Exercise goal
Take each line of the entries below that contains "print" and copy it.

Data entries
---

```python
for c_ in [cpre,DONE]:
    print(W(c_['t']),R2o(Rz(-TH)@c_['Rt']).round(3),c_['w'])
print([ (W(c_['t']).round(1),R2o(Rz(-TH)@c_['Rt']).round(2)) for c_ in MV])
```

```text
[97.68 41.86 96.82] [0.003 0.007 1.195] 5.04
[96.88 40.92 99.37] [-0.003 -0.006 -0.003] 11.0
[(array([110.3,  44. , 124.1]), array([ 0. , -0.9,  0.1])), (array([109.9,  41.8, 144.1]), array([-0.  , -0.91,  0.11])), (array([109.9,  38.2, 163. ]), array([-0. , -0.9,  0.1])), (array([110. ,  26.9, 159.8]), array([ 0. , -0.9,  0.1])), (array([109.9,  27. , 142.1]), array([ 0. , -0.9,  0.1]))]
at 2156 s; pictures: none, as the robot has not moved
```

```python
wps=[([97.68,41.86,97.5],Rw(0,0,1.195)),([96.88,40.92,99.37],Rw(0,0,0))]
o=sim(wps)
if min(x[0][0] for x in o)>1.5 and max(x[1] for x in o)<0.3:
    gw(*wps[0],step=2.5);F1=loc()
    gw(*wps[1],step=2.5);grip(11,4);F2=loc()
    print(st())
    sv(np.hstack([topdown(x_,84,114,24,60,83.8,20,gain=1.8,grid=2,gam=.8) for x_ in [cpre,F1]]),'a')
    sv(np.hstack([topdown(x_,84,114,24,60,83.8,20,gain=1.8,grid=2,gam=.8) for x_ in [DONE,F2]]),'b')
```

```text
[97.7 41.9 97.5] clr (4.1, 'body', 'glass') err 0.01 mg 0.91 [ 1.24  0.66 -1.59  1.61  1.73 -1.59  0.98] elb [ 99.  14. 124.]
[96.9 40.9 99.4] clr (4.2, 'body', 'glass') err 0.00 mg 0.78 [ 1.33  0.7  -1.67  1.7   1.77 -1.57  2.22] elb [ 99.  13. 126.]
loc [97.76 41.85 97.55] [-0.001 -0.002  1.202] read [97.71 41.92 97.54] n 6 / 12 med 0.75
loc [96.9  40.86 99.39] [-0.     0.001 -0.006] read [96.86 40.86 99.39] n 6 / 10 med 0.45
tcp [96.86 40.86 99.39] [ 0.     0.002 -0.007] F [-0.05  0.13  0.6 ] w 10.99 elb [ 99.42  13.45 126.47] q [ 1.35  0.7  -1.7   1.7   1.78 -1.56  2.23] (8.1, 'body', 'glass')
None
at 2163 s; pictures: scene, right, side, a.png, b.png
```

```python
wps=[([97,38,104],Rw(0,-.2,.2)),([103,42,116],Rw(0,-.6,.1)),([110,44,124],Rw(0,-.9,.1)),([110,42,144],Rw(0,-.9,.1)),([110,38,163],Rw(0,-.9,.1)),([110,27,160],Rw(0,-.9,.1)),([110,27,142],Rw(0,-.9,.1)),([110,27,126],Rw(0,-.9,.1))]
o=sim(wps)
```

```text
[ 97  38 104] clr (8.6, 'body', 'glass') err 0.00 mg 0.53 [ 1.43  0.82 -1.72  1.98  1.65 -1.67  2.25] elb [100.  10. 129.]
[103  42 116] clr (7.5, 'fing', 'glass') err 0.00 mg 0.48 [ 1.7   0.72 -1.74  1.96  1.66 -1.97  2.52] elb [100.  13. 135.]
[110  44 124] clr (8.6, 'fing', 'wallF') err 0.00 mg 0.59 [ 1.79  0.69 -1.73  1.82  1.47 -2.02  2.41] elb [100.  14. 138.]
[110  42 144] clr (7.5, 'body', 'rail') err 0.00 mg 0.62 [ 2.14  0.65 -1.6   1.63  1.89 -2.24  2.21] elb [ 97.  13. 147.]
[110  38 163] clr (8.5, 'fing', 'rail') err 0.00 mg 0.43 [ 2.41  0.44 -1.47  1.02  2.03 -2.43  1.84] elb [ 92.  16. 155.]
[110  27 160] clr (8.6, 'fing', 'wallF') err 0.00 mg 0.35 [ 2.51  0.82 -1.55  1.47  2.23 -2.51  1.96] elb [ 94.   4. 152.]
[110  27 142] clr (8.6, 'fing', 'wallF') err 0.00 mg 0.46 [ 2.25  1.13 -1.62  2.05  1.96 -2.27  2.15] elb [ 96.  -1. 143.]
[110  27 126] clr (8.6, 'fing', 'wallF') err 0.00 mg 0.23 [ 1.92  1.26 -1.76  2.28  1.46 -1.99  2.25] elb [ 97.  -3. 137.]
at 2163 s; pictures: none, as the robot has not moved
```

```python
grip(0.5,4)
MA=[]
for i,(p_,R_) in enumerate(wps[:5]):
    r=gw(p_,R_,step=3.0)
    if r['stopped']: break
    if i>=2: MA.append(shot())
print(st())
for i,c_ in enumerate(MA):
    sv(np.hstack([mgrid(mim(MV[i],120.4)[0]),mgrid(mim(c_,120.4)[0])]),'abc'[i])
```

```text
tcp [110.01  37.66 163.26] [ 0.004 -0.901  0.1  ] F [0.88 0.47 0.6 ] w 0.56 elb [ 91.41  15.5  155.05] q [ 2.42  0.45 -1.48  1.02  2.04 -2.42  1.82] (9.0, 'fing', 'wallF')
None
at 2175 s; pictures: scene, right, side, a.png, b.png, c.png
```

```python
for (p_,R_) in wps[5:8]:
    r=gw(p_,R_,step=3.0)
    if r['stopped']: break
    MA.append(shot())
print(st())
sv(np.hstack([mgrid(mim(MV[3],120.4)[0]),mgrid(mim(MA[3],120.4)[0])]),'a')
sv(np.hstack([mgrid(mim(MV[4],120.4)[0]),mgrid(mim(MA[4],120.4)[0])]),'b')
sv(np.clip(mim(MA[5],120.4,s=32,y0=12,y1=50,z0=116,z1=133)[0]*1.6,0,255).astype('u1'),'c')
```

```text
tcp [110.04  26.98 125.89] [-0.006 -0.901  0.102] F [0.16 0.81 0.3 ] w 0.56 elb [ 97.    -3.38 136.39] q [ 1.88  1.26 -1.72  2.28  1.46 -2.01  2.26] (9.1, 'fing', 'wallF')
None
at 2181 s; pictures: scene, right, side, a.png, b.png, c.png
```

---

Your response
    print(W(c_['t']),R2o(Rz(-TH)@c_['Rt']).round(3),c_['w'])
print([ (W(c_['t']).round(1),R2o(Rz(-TH)@c_['Rt']).round(2)) for c_ in MV])
    print(st())
print(st())
print(st())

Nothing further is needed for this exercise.